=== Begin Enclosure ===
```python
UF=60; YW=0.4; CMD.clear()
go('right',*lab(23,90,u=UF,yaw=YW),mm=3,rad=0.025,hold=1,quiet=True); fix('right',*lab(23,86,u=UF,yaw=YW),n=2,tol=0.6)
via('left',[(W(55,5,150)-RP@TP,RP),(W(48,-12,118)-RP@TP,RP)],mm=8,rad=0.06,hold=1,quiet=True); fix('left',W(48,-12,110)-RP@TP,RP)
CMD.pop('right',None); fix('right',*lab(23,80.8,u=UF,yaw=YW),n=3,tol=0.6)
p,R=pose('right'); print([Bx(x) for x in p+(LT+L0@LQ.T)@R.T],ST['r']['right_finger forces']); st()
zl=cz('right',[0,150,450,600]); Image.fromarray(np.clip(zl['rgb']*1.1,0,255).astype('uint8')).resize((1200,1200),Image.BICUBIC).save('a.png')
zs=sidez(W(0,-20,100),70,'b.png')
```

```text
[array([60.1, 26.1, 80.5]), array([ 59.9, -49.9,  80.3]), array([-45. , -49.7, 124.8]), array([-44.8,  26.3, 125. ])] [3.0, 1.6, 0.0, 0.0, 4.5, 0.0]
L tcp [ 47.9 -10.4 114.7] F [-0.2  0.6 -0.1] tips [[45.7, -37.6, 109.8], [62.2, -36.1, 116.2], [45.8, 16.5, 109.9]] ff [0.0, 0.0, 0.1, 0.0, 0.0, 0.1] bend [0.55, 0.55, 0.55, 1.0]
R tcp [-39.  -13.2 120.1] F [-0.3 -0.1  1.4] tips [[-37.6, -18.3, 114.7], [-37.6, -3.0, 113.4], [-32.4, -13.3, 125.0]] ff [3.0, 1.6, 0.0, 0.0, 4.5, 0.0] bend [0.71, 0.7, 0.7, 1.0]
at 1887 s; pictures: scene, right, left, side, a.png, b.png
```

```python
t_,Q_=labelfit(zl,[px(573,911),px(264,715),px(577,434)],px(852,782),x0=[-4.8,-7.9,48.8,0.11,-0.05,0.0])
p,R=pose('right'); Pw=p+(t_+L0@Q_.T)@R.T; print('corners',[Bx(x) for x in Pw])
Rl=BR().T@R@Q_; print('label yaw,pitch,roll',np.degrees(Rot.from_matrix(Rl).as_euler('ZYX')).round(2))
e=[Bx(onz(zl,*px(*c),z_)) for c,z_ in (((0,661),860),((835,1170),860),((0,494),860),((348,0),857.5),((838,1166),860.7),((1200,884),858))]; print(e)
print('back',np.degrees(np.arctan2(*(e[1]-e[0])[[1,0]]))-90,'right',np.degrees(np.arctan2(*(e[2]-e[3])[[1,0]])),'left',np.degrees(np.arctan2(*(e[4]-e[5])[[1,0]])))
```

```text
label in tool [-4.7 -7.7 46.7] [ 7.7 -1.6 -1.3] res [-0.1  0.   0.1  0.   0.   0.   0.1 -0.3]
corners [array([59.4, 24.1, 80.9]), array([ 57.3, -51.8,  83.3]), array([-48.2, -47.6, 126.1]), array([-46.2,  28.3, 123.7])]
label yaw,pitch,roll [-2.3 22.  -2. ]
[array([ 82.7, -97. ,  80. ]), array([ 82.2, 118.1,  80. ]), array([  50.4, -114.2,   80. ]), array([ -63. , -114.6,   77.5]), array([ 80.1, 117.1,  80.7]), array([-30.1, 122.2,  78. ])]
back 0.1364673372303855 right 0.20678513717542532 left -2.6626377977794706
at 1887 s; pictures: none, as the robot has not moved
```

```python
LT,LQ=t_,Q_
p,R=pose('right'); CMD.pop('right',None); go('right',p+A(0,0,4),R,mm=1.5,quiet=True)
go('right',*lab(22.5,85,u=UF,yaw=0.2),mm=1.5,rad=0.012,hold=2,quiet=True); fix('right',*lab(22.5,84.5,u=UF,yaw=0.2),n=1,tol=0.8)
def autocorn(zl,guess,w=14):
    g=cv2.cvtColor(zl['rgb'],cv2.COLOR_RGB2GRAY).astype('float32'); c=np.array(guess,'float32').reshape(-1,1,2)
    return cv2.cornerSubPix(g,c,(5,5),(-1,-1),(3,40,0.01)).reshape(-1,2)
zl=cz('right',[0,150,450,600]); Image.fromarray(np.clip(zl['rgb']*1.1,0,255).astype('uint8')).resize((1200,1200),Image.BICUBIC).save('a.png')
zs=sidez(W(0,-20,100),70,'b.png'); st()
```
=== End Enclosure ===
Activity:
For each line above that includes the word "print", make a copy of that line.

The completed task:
p,R=pose('right'); print([Bx(x) for x in p+(LT+L0@LQ.T)@R.T],ST['r']['right_finger forces']); st()
p,R=pose('right'); Pw=p+(t_+L0@Q_.T)@R.T; print('corners',[Bx(x) for x in Pw])
Rl=BR().T@R@Q_; print('label yaw,pitch,roll',np.degrees(Rot.from_matrix(Rl).as_euler('ZYX')).round(2))
e=[Bx(onz(zl,*px(*c),z_)) for c,z_ in (((0,661),860),((835,1170),860),((0,494),860),((348,0),857.5),((838,1166),860.7),((1200,884),858))]; print(e)
print('back',np.degrees(np.arctan2(*(e[1]-e[0])[[1,0]]))-90,'right',np.degrees(np.arctan2(*(e[2]-e[3])[[1,0]])),'left',np.degrees(np.arctan2(*(e[4]-e[5])[[1,0]])))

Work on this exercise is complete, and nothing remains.